Эй, ямщик

"Эй,ямщик, поворачивай к черту! Новой дорогой поедем домой..."

Ох, если бы все так было просто, как в той песне! Приказала ямщику и он повернул. Повернул, и тут тебе новая дорожка. Прямо к дому.

А если ни дороги нет, ни ямщика, а ты, проваливаясь по колено в снег,  пробираешься в темноте вдоль старого кладбища туда, где тепло, светло, где все родное, пусть тебя и не ожидают там сейчас увидеть?

И коленки у тебя в двадцатиградусный градусный мороз голые, и голова непокрыта, и вообще ты раздетая, запыхавшаяся и взмокшая от волнения и драгоценной ноши, непривычно притихшей в твоих руках.

"Ноша" и правда притихла. Видно почувствовала своим маленьким сердечком, что нельзя издавать звуков. И ворочаться нельзя. Слишком непрочно держится тепло старенькой  шубы, в которую, как в конверт, наспех, но с тщательной заботой, завернули ее родные руки.

А руки эти, твои, но словно перестающие под морозным ветром тебе принадлежать, цепко держат сверток, прижимая к груди.

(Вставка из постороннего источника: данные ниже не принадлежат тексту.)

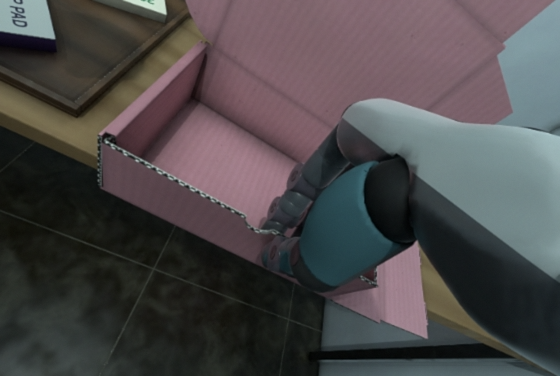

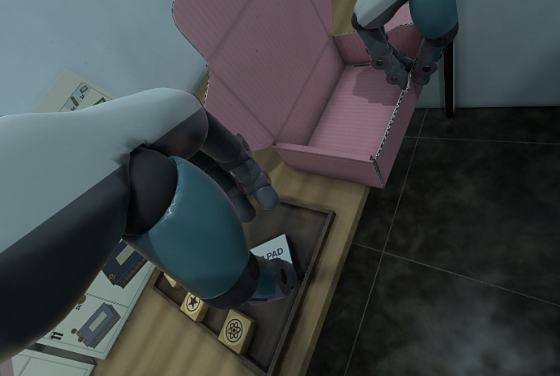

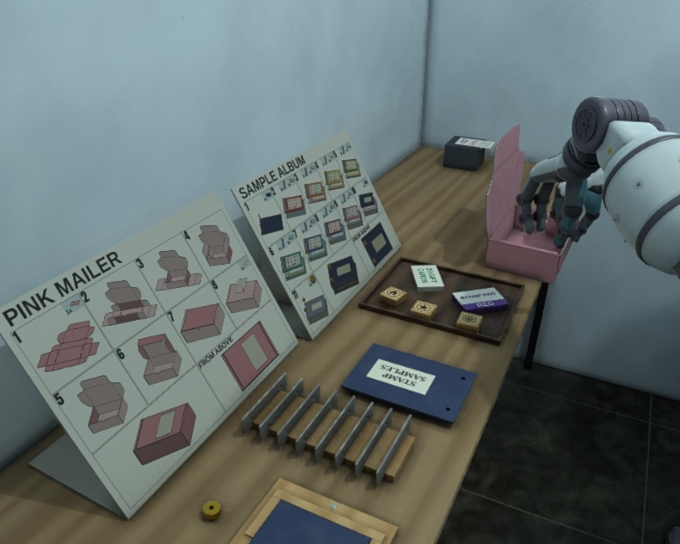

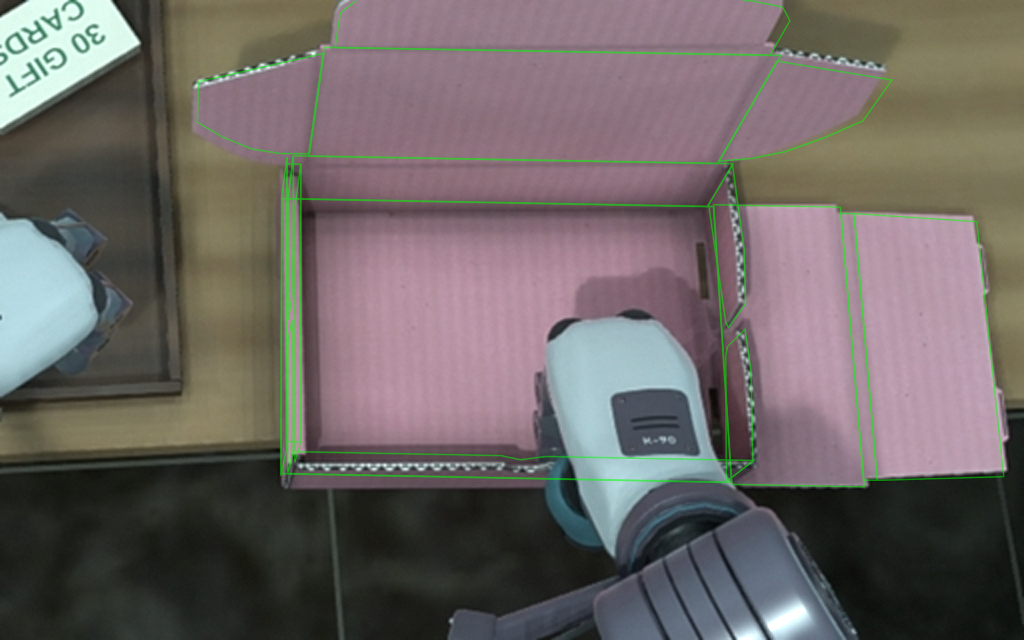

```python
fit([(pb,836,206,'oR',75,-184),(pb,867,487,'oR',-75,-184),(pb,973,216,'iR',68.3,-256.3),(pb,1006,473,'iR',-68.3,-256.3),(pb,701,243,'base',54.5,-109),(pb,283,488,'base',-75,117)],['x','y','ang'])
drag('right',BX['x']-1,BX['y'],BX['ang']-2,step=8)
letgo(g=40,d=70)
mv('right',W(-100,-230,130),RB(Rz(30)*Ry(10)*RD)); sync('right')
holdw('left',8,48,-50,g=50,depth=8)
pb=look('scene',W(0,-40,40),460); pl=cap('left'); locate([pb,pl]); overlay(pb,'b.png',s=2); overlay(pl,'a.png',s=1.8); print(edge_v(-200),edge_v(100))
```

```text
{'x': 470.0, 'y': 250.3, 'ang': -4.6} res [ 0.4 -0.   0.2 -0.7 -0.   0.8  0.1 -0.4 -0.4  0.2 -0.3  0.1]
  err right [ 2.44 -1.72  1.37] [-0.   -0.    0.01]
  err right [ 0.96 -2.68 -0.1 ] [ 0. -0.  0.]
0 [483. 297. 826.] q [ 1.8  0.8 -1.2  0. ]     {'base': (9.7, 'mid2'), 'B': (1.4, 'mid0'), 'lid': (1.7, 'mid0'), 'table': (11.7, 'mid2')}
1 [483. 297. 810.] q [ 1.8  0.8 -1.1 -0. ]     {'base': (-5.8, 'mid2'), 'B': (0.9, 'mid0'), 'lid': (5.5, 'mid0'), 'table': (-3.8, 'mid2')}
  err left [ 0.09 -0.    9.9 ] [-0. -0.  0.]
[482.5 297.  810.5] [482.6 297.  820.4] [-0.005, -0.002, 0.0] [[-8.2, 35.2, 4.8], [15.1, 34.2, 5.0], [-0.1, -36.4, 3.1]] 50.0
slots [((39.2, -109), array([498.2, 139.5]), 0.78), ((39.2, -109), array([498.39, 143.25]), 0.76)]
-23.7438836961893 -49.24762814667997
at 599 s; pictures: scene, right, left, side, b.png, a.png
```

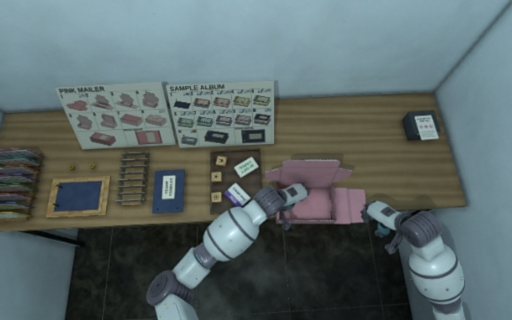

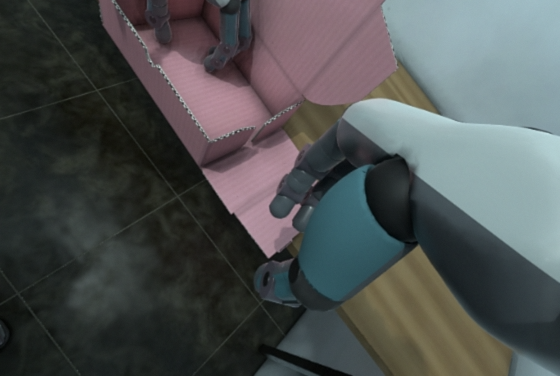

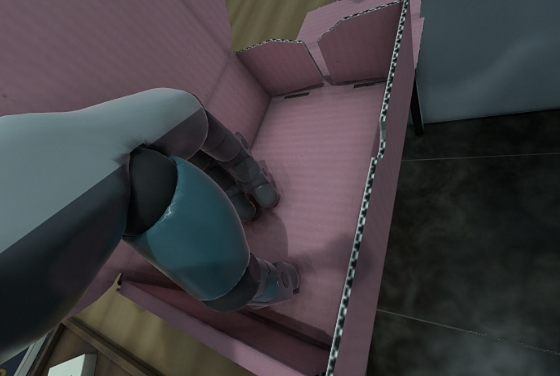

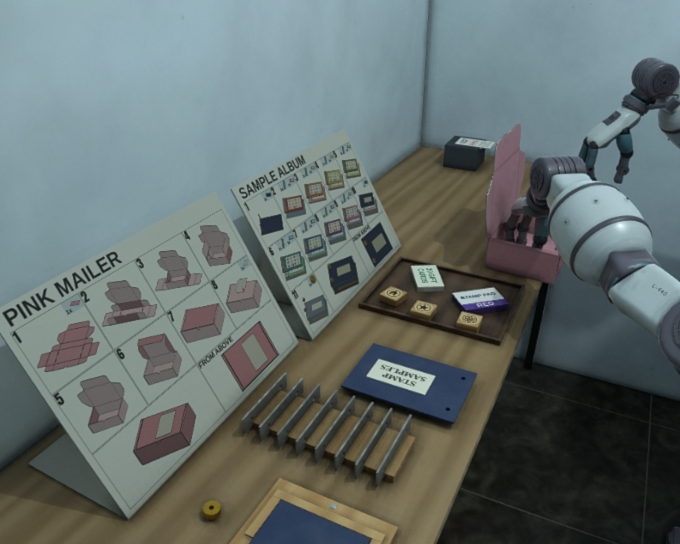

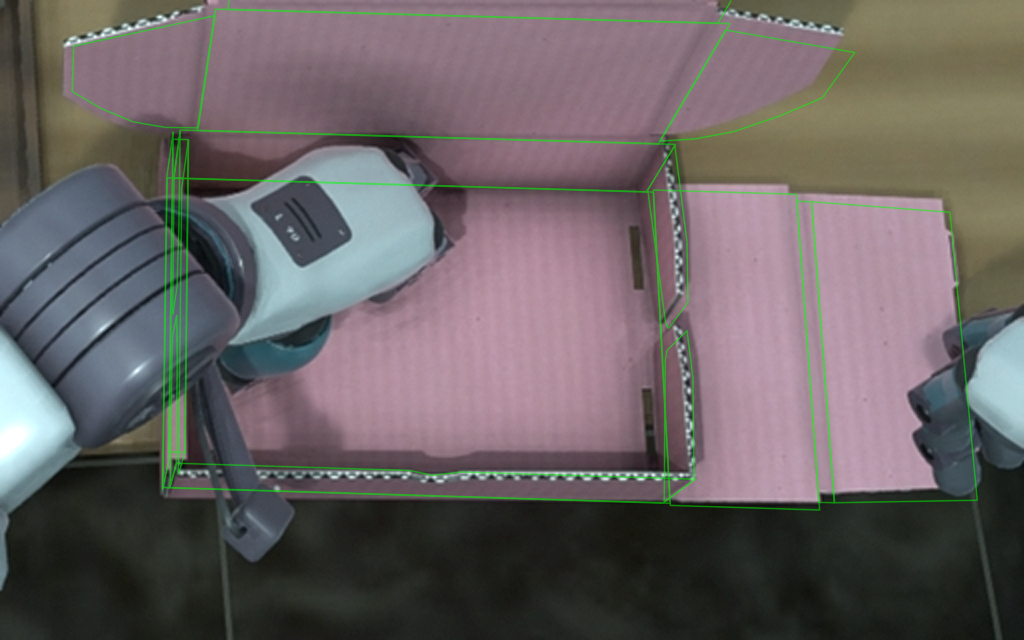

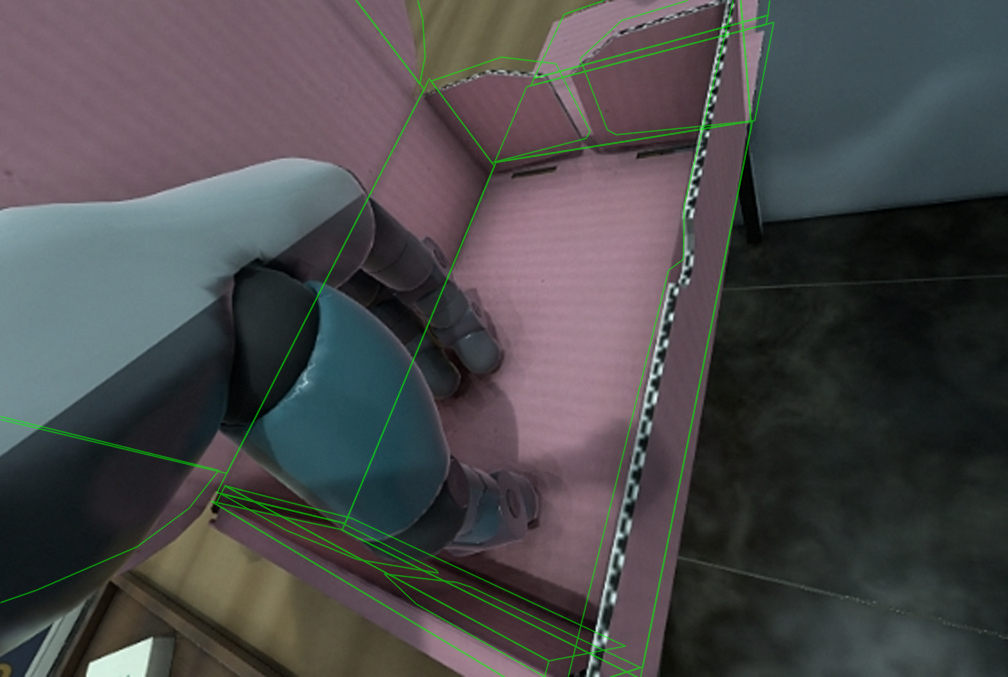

Грудь покалывает от распирающего ее молока и оно сочится, расплываясь под фланелевым больничным халатом леденящими лужицами. Глаза слезятся от холода и ловят слабые проблески фонарей, которые помогают угадывать дорогу. И никого рядом. Ни ямщика, ни черта.

И слава Богу! Никто не должен тебя видеть. Ты оглядываешься. Никого. Метель смыкает пространство за спиной, пресекая путь назад.

Но и без того обратно ты больше не вернешься. Там тесно и душно. Спертый воздух, казалось бы, навсегда впитал запах мокрых детских пеленок, хлорки и лекарств.

Тусклая лампочка беспомощно и тоскливо сеет свет на плотно стоящие друг к другу детские кроватки. В них, на голых рыжих квадратах клеенки, лежат груднички, плачущие, сопящие, болезно кашляющие или спящие глубоким лекарственным сном.

Этот младенческий сон, исцеляющий заболевших чад и дающий минуты драгоценного отдыха мамочкам, измученным тревогой за малышей и неустроенностью больничного быта, легко и хладнокровно нарушается
входящей в палату медсестрой.

Острая игла, сверкнув в уверенных руках медички, жестко вонзается в нежность маленькой бархатной ягодички еще непроснувшегося младенца, и относительную тишину помещения пронзает жалобно-возмущенный плач.

А твое сердце пронзает боль. И за того плачущего малыша, который, захворав, лежит тут один, ибо мамочка его не кормит грудью, а потому лишена права быть рядом. И за своего, беспокойного в простудной лихорадке и только что так же безжалостно травмированного уколом.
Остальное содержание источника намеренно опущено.